"There," Lois pronounced with satisfaction. "Doesn't that look great?"
Jimmy, unconscious still in his hospital bed, failed to answer. But Lois expected that, when he did awaken and see the Christmas tree she'd set up on his bedside table, he'd appreciate the effort she'd gone to in giving his room a festive touch.
Sure, it was small and obviously artificial: a tinsel white-gold tree decorated with silver bead garlands and golden plastic ornaments. But it wasn't like there was a lot of choice in the hospital gift shop and Lois hardly had time to shop between keeping a bedside vigil during visiting hours, working at The Planet's Star City offices the rest of the day and catching a few hours of sleep each night in the nearby apartment that someone from the Queen Memorial Hospital staff had made available to her that night, weeks ago, when she'd accompanied Jimmy to Admissions.
Lois looked at Jimmy, breathing slowly but steadily. His colour seemed a bit improved but the doctors and nurses refused to predict when he'd regain consciousness. "Come on, Jimbo," she cajoled as she leaned over the railing on the hospital bed. "We've got to get you up and at them so when Chloe's back, you two can have that honeymoon you've missed."
Her nose wrinkled momentarily. "As long as it is far, far, far away from my place, that is."
Lois turned back to regard the small tree with a critical eye. It looked a little stark, as if it was missing something.
A tinkle of bells from the front door of the ward sounded an alert for the entrance of one of the orderlies that Lois had come to know. "Dwayne," she said, gesturing to the tree, "Whaddya think?"
"Nice," he judged. "But don't let Nurse Cratchit, I mean, Nurse Cranmer see it. She'll get all 'rules and regulations' on you."
Lois snorted disdainfully. "I'd like to see her try."
Dwayne shook his head mournfully. "It's your funeral."
Lois laughed. "Hey, Dwayne. This tree's still looking a little forlorn. Do you know any place I can get some more ornaments to decorate it?"
Dwayne pondered the question thoughtfully as he began to tidy up the linens. "You can try the Shop 'n' Save down the road. They'll still be open tonight."
Lois smiled brightly. "Excellent! I'll be right back with something to brighten things up. Don't let Cranmer be the Grinch while I'm gone, you hear?"
Dwayne rolled his eyes. "It'd take a better man than me to do that."
Lois was already breezing out the door, a light jangle of bells following her out into the hallway.
"Is this all you have?" she asked in some dismay.
The bored clerk leaned on the store counter. "It's the night before Christmas, lady. Most people have done their holiday decorations by now."
Lois's brows lowered darkly. "Well, some of us have been busy. Anyway, this is for a friend of mine who's in the hospital."
"Gonna bring him some holiday cheer?" the clerk asked idly as he began to run the gaudy and cheap ornaments and tinsel over the scanner. "That'll be 15.85."

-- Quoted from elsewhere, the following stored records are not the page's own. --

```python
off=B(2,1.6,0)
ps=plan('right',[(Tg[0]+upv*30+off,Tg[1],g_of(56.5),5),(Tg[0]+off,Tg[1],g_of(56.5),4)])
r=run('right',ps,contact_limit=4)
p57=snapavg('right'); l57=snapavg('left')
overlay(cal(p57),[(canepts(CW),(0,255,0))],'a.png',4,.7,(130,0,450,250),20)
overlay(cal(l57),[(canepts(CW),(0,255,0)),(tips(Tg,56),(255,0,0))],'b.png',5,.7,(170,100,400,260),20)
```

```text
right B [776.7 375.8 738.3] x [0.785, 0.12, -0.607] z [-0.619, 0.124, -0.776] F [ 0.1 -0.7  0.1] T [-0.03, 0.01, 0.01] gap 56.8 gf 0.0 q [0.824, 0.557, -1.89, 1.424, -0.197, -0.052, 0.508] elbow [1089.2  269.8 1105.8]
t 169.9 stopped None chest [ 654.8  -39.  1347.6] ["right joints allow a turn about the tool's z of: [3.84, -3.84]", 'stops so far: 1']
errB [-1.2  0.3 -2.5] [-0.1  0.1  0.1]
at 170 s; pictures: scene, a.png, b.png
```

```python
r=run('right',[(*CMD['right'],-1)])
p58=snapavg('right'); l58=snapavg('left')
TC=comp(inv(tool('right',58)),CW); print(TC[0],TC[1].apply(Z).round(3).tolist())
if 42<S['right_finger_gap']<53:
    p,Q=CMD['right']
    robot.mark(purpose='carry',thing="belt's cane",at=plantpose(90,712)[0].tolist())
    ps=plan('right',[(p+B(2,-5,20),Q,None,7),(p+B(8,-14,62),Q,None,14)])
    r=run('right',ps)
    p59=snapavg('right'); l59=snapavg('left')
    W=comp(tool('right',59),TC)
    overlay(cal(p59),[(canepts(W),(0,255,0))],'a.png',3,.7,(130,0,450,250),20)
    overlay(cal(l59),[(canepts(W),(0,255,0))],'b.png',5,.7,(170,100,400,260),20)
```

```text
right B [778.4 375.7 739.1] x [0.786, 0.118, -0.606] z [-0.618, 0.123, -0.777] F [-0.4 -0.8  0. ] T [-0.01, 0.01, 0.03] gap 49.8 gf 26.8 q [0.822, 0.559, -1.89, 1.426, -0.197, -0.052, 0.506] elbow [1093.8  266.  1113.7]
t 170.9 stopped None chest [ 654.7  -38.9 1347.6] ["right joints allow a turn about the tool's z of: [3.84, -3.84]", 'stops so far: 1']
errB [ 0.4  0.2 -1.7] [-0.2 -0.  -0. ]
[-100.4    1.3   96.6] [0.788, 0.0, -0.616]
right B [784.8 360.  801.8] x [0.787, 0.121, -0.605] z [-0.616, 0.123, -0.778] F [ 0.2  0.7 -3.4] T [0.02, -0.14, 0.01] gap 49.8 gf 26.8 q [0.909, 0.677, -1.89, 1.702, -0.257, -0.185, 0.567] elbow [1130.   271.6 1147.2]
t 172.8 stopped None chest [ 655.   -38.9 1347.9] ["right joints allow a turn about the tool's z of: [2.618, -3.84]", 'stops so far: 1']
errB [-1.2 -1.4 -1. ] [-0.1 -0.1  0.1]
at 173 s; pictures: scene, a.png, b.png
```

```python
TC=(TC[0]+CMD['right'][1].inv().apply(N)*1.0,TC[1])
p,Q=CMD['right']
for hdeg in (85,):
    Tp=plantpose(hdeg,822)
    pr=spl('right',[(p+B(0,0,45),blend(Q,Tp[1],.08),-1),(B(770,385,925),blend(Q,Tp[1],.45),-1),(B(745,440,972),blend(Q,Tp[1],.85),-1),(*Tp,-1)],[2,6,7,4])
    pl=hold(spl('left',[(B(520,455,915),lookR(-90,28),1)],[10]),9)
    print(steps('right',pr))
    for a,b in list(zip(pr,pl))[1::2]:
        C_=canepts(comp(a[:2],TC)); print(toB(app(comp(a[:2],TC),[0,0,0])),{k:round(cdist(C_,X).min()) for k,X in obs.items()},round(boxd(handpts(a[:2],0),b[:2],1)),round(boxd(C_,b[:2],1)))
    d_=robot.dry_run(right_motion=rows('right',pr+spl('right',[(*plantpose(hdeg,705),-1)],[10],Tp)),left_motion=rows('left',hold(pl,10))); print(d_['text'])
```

"Highway robbery," Lois sniffed as she shoved a twenty into the clerk's hand and waited for her change.
"And a Merry Christmas to you," he grumbled as she grabbed her bag and headed out the door with a jangle of bells ringing at her exit.
"Dwayne was a hero, wasn't he, Jimmy?" Lois confided as she pulled out her haul from the plastic bag. "Lookie here, I got you a bunch of tinsel," Lois began to drape some of the multi-coloured garlanding across the tiny tree, "some ornaments," she began to carefully hang the garish Hawaiian santas and lopsided plastic snowflakes on the tree, "even a treetopper!"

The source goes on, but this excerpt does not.